In a self-efacing way of downplaying our role here as office missionaries, I got feedback that my last entry might give the impression that we aren't keen on the assignment. How can I adequately express that such is the opposite of real. Really, we love our assignment in the office! My attempts at humor can come across as cynical. I just wasn't sure our routine would be engaging. I promise to worry less about what your reactions might be, and just tell you what's happening with and to us.
Last week the weather warned that a "twice in a decade storm was coming" and it hit on Saturday and Sunday. We couldn't get our little car out of the street where we live, it just pushes the heavy snow under it and gets high-centered after a meter of effort. When we did go out during the week I slipped into an icy rut right as a van was coming the other way, and literally, in the words of my Uncle Joe "if we had another coat of paint on we'd have hit him." That was touch and go and I relearned from the other driver various uses of Finnish words for the adversary. Several got thoroughly buried as we looked out our apartment window, starting before the sun was up. I went down to help a young lady who the first and was alone trying to dig out. As I approached I said "Can I help?" She said "What!" "Can I help?" "No, no, no." I watched as she huffed pushing the snow shovel and again she wouldn't let me take a turn. She said she had already called the tow truck. So I looked around the lot for another shovel with no success and had to leave her to her struggle. By the time the wrecker got there, she had a path dug all the way out the parking lot. We watched from our window as the guy got in her car and just drove it to the street and took her payment. She wasn't the last that day, but certainly the most independently minded.
This weekend it appears the second of the "twice in a decade" storms hit. A couple more autos we just pushed back to their parking spots as they gave it up. It was good to see a few people out helping, with several others shouting the solution from their balconies. Church on TV again today.

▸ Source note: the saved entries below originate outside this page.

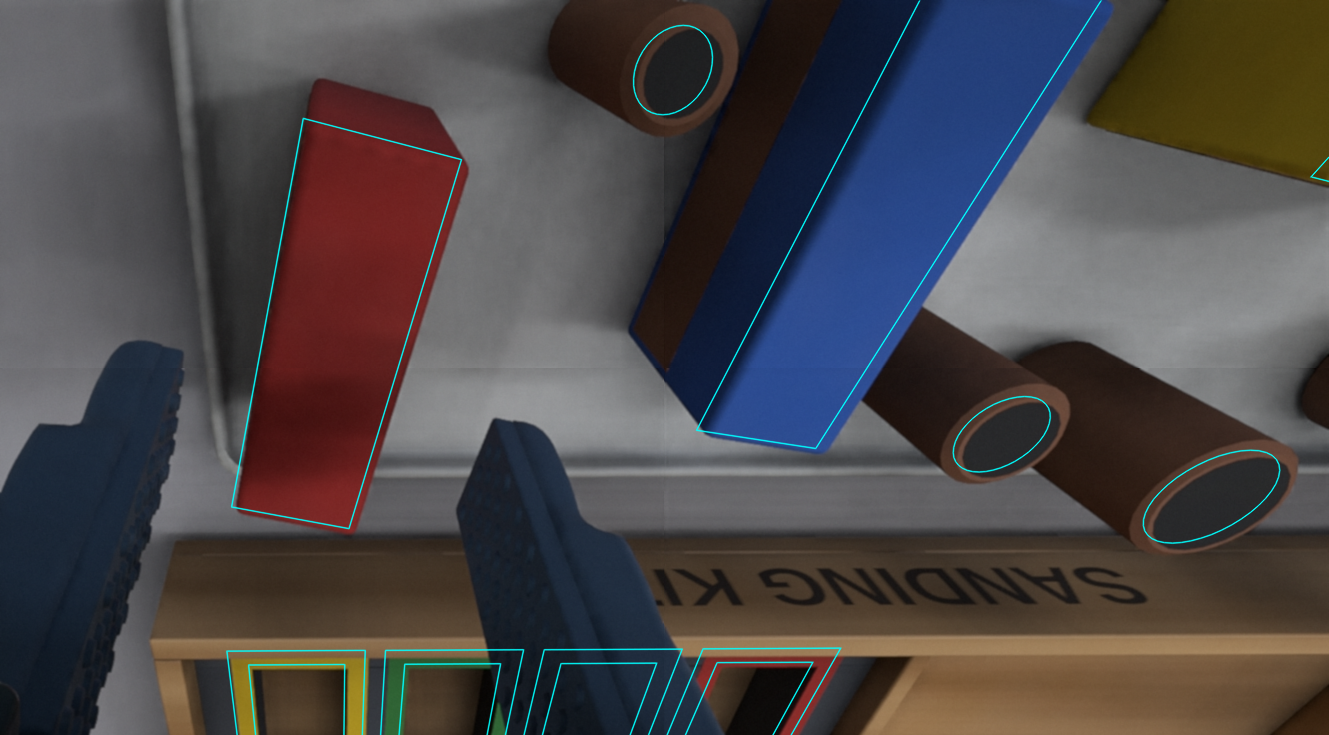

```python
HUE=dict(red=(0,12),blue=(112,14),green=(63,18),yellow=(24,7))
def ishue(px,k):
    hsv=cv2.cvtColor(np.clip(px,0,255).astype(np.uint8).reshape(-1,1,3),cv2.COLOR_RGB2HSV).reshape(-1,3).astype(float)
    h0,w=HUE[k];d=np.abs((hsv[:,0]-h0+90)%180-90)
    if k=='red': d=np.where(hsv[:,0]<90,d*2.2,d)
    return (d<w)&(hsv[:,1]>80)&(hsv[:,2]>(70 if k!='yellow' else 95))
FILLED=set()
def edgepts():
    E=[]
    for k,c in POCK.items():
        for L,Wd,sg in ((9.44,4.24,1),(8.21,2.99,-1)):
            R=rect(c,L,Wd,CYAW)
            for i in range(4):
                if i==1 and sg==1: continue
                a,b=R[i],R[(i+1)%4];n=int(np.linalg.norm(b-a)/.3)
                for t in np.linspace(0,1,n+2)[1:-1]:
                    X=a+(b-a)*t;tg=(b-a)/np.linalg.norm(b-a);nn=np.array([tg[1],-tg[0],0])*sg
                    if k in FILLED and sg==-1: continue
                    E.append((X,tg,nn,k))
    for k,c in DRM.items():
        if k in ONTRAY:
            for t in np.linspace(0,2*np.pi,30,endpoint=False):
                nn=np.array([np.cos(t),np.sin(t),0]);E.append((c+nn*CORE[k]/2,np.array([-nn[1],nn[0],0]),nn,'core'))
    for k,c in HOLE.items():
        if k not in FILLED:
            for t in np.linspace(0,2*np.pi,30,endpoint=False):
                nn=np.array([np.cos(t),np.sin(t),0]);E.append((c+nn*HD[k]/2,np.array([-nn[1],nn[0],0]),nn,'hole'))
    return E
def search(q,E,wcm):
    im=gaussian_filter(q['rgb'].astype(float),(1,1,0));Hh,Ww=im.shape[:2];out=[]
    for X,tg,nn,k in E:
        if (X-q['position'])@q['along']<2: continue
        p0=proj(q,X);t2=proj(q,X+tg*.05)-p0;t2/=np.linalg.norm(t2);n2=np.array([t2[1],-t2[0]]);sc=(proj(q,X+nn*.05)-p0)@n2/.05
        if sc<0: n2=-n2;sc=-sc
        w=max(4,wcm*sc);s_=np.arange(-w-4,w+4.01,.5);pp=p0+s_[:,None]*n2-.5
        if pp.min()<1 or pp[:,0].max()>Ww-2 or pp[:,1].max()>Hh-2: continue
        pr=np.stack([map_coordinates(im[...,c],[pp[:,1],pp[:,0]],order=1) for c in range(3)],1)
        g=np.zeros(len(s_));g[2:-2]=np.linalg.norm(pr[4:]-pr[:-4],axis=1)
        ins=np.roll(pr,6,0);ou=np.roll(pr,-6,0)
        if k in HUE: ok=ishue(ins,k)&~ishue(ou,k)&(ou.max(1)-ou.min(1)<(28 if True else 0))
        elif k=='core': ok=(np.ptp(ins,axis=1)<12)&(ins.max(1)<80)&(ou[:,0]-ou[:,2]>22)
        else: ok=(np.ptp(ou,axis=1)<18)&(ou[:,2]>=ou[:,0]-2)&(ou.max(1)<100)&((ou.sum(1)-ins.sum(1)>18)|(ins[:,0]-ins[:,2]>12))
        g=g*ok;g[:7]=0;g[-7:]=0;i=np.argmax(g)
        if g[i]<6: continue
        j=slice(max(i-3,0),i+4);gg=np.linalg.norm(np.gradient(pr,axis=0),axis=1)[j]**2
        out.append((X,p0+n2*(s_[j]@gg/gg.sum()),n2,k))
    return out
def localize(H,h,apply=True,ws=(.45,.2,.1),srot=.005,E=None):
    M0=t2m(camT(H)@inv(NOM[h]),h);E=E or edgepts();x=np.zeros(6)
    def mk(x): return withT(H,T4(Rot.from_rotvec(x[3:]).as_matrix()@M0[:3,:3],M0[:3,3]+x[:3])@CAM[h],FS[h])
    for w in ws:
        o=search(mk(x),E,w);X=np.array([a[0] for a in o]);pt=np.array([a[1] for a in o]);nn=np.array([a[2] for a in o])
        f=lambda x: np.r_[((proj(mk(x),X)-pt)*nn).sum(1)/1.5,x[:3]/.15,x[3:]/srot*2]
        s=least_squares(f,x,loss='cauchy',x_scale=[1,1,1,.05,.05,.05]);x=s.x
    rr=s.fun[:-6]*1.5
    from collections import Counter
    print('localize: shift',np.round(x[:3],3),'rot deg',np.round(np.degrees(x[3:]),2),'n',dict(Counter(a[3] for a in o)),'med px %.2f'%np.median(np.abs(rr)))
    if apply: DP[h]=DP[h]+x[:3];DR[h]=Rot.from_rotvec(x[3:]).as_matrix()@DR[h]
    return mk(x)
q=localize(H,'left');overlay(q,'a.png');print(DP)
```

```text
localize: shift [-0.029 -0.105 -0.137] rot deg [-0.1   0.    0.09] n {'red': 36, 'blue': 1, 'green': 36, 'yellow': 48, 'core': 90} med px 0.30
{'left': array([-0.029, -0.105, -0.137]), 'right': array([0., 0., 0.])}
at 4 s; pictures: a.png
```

We spent some time with the nice other couple serving here, the Mottishaws (Springville). They serve as YSA missionaries but much of their effort has been in helping get an English-speaking ward going in Helsinki. They were given a list of 250 potential members that they reached out to. Before the new Rona wave, they had a full house attending. They're doing great work there. There was also a baptism of a young non-Finn yesterday, showing that the gathering work continues in Europe as President Nelson said it would.
I mentioned in an earlier post with our picture of the noonday sun, about the way the snow looked, that the top had melted into ice and that Finns probably had a name for that. A Finnish friend who read that corrected me that it wasn't ice on top but it would be called riite, but I could also use hanki, but she would use hankikanto, the other 6 options I don't need to worry about. Got it.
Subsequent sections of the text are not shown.